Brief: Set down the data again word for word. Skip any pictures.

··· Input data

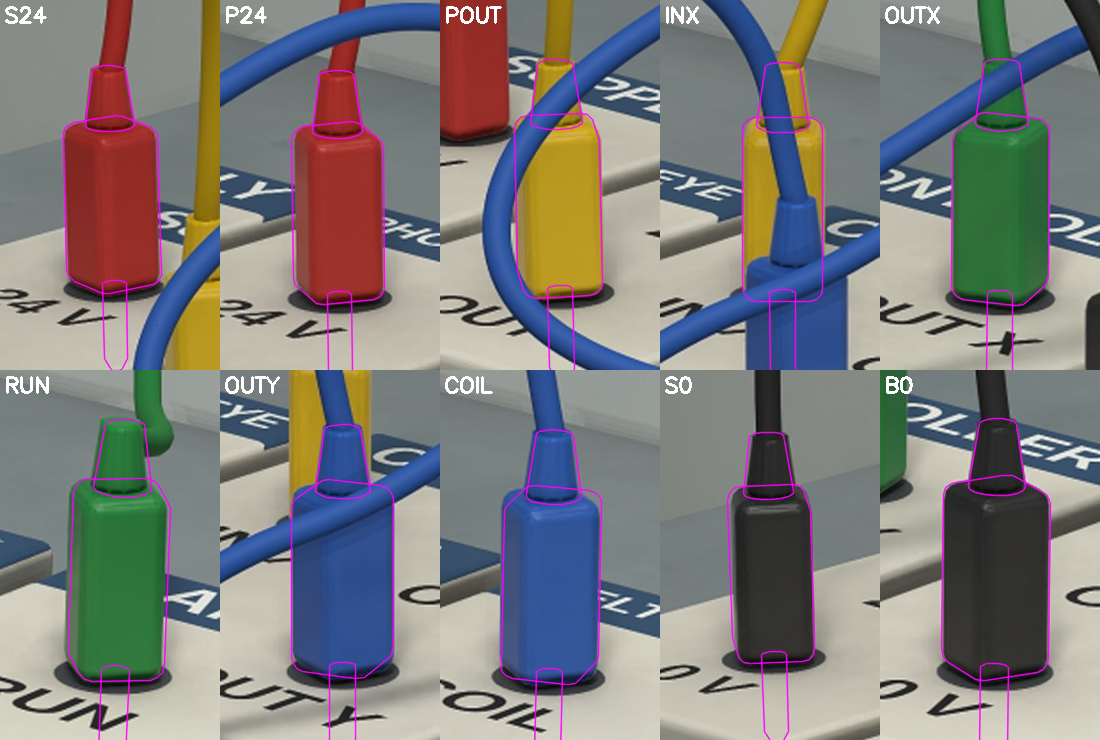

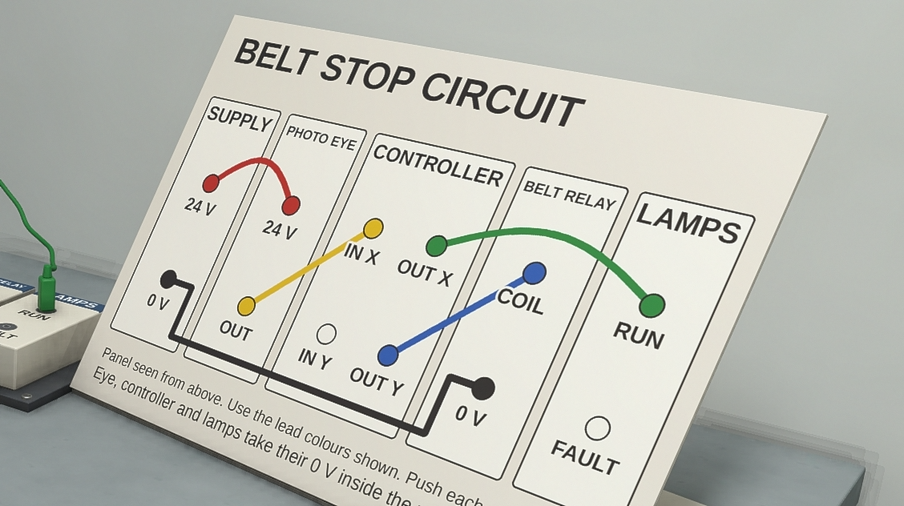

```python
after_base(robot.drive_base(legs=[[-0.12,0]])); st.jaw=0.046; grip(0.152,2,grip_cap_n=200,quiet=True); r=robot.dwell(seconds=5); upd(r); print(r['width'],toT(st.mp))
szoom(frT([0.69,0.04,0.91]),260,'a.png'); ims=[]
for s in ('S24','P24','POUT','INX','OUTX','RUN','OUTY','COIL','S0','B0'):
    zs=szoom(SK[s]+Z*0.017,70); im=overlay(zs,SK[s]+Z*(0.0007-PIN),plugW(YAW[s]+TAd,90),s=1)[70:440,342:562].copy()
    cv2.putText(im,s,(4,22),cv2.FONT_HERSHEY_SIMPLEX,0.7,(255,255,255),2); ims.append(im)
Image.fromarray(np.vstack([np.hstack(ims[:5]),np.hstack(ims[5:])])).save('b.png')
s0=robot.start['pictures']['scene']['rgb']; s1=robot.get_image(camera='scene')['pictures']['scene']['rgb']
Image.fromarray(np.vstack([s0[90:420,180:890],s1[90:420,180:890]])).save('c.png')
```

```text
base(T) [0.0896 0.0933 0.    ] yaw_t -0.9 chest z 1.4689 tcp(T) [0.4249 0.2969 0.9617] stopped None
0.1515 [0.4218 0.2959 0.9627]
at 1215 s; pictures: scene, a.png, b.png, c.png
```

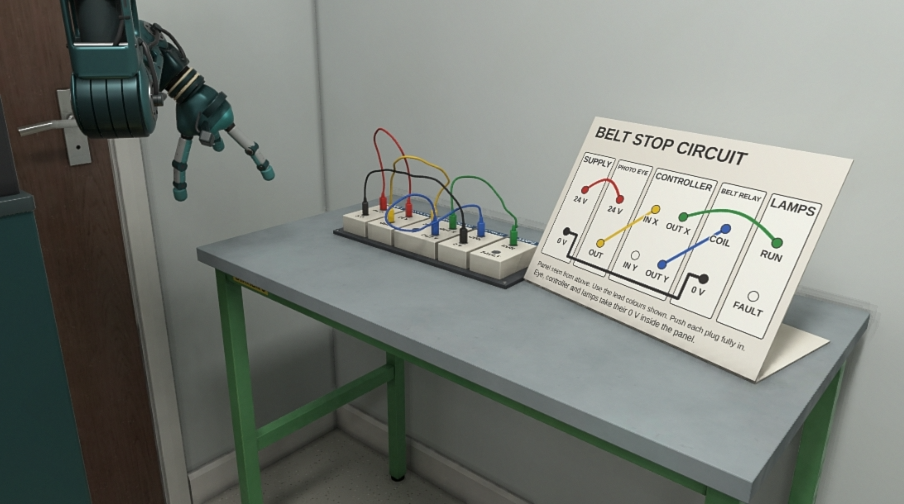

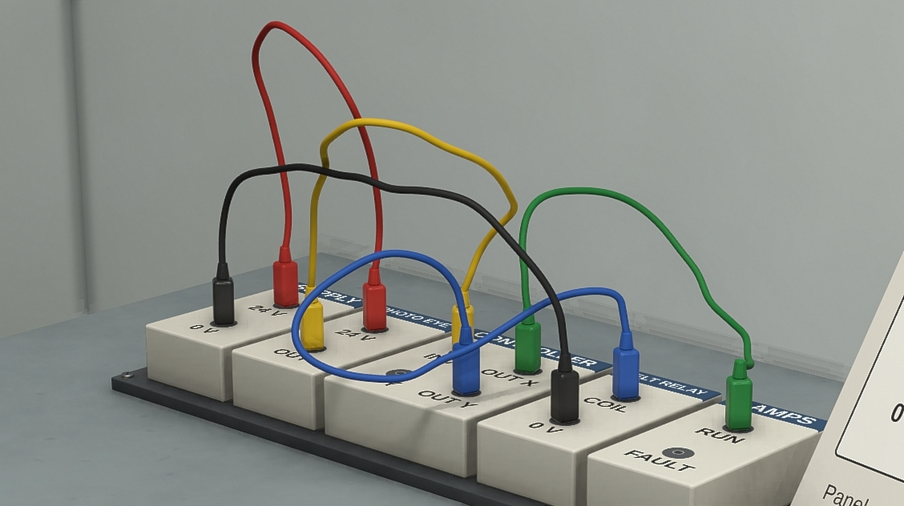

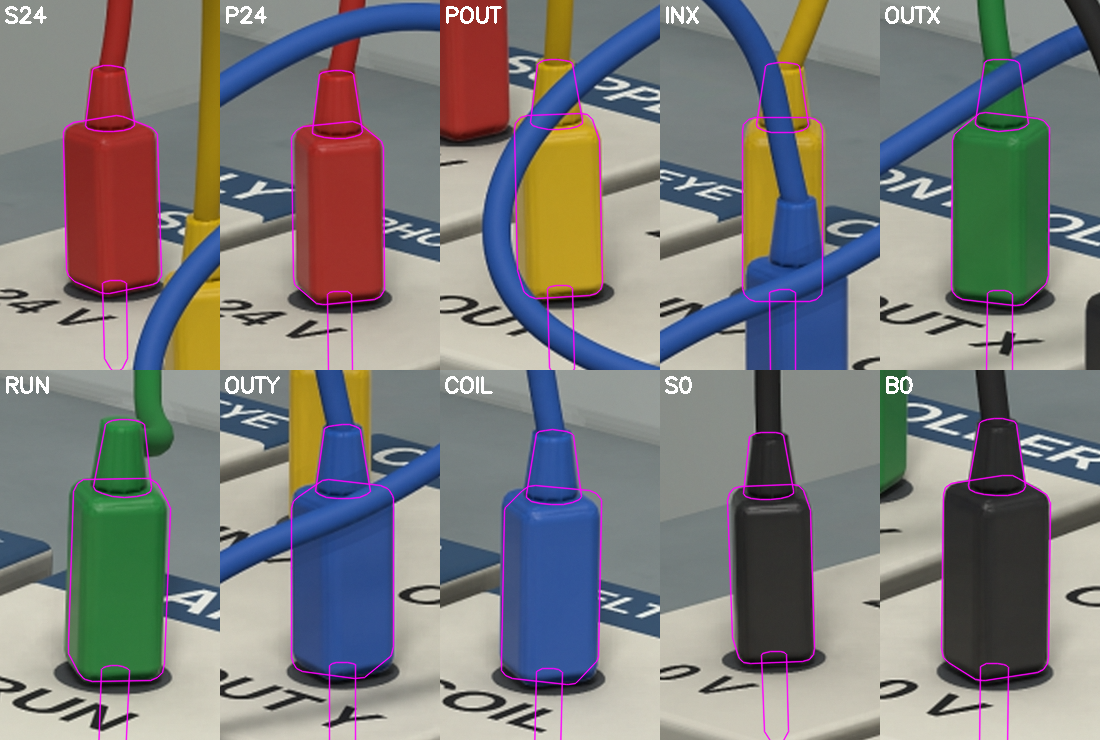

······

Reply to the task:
```python
after_base(robot.drive_base(legs=[[-0.12,0]])); st.jaw=0.046; grip(0.152,2,grip_cap_n=200,quiet=True); r=robot.dwell(seconds=5); upd(r); print(r['width'],toT(st.mp))
szoom(frT([0.69,0.04,0.91]),260,'a.png'); ims=[]
for s in ('S24','P24','POUT','INX','OUTX','RUN','OUTY','COIL','S0','B0'):
    zs=szoom(SK[s]+Z*0.017,70); im=overlay(zs,SK[s]+Z*(0.0007-PIN),plugW(YAW[s]+TAd,90),s=1)[70:440,342:562].copy()
    cv2.putText(im,s,(4,22),cv2.FONT_HERSHEY_SIMPLEX,0.7,(255,255,255),2); ims.append(im)
Image.fromarray(np.vstack([np.hstack(ims[:5]),np.hstack(ims[5:])])).save('b.png')
s0=robot.start['pictures']['scene']['rgb']; s1=robot.get_image(camera='scene')['pictures']['scene']['rgb']
Image.fromarray(np.vstack([s0[90:420,180:890],s1[90:420,180:890]])).save('c.png')
```

```text
base(T) [0.0896 0.0933 0.    ] yaw_t -0.9 chest z 1.4689 tcp(T) [0.4249 0.2969 0.9617] stopped None
0.1515 [0.4218 0.2959 0.9627]
at 1215 s; pictures: scene, a.png, b.png, c.png
```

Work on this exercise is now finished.